July 18, 2011 | BY Nicole LaFave
There is a 90% chance I will see something awesome to take a picture of when I leave my house in this city. Typically it involves cool typography, signage, or found color palettes out & about that inspire some of my design work. After living here a year, it was time to start sharing in my little spot about San Francisco typography, letters & colors. I promise I'll name it something better when I get more "serious" about my blog, but until then enjoy yourself some cute numbers from a church around the corner that I pass on my way to the blue mail box.

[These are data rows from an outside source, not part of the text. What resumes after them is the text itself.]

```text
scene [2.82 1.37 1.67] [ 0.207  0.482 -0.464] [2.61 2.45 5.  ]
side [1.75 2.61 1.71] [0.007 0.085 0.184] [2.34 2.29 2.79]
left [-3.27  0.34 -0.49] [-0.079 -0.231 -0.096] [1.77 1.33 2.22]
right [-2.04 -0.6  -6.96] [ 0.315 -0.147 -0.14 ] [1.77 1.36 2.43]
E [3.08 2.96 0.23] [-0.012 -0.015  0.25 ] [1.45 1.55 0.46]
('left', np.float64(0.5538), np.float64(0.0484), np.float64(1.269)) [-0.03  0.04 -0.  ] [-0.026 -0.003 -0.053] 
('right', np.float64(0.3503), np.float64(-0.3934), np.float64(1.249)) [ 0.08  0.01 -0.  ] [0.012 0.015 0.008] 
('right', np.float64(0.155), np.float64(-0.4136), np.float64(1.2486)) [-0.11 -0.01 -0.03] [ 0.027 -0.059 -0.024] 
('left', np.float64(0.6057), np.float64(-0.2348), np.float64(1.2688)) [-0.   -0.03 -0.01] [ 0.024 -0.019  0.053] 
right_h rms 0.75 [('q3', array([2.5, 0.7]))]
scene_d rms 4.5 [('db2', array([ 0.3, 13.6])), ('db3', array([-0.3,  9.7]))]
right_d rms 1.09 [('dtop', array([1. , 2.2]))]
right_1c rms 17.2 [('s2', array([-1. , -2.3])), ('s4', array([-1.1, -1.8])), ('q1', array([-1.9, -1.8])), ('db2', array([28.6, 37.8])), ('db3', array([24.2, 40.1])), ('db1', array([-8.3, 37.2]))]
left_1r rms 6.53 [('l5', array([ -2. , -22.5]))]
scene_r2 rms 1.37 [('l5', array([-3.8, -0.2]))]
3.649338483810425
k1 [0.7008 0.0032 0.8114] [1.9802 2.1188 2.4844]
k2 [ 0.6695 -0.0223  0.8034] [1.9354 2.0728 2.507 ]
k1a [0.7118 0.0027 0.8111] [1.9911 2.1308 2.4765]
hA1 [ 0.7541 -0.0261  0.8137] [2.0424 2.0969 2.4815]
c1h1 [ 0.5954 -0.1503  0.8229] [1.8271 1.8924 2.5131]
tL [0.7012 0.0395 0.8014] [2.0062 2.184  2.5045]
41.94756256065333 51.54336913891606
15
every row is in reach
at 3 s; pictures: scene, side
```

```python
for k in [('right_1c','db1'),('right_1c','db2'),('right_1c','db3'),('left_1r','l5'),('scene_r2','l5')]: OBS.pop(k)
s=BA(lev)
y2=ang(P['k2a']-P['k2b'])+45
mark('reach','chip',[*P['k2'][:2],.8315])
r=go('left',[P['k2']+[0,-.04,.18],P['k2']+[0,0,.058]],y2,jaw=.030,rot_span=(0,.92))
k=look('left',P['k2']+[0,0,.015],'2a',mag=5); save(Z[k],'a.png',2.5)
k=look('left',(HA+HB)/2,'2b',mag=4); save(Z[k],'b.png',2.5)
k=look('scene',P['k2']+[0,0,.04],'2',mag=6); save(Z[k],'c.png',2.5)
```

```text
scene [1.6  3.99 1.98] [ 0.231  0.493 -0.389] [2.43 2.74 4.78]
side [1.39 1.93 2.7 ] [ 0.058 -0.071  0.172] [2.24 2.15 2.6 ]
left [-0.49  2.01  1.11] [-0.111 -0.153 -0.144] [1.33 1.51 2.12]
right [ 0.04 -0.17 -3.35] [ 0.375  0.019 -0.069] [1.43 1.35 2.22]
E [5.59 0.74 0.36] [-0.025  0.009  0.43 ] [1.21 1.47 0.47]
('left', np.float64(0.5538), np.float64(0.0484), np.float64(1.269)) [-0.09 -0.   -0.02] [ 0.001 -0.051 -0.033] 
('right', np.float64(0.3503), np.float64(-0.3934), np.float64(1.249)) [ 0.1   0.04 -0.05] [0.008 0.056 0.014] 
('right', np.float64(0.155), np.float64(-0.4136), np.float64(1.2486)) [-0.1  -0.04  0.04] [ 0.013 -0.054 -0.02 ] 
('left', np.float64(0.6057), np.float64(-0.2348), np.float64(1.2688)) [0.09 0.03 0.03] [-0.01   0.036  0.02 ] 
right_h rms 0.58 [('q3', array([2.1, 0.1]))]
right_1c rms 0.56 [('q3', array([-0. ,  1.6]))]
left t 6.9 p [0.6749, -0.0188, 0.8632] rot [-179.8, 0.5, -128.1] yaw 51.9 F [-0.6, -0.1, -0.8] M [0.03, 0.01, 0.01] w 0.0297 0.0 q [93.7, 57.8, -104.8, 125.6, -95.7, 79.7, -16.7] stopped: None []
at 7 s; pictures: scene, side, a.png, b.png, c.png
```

June 28, 2011 | BY Nicole LaFave
It's berry time! While my blog structure kinks are being worked out, I thought I would share a quick recipe to a delicious berry crumble that I made for J-Pierre's Birthday this past Saturday. (Happy Birthday to my favorite). I have a series of photos for this recipe to post eventually, but in the meantime you can find in here via Knuckle Salad to start using up your summer berries. Dariy-free or gluten free? My tip: Use gluten-free oats, naked all coconut ice cream and a vegan butter substitute. Cheers.
June 28, 2011 | BY Nicole LaFave
June 24, 2011 | BY Nicole LaFave
I'm not really a juice master, but I wish I was. I aspire to be a juice master. It makes you feel great, and it's delicious. Well, at least I think so. This week I have been reading The 150 Healthiest Foods on Earth and was inspired to work a spin of new vegetables into my "usual" which consisted of cucumber, celery, parsley, apple & spinach. J-Pierre keeps finding glasses around the house that almost indicate that someone was murdered close by, but relax, ... it's just my beets. I am not a fan of beets AT ALL. I can't eat them no matter how hard I try. (they taste like dirt I swear) My new spin on my juice has involved experiments with added spunks like lemon and ginger, or beets and carrots. So far so good and it's nice to have a different color juice for a change. I wonder how how many colors I can create? Red, purple, green – piece of cake. Blue? Now there's a challenge. Only time will tell.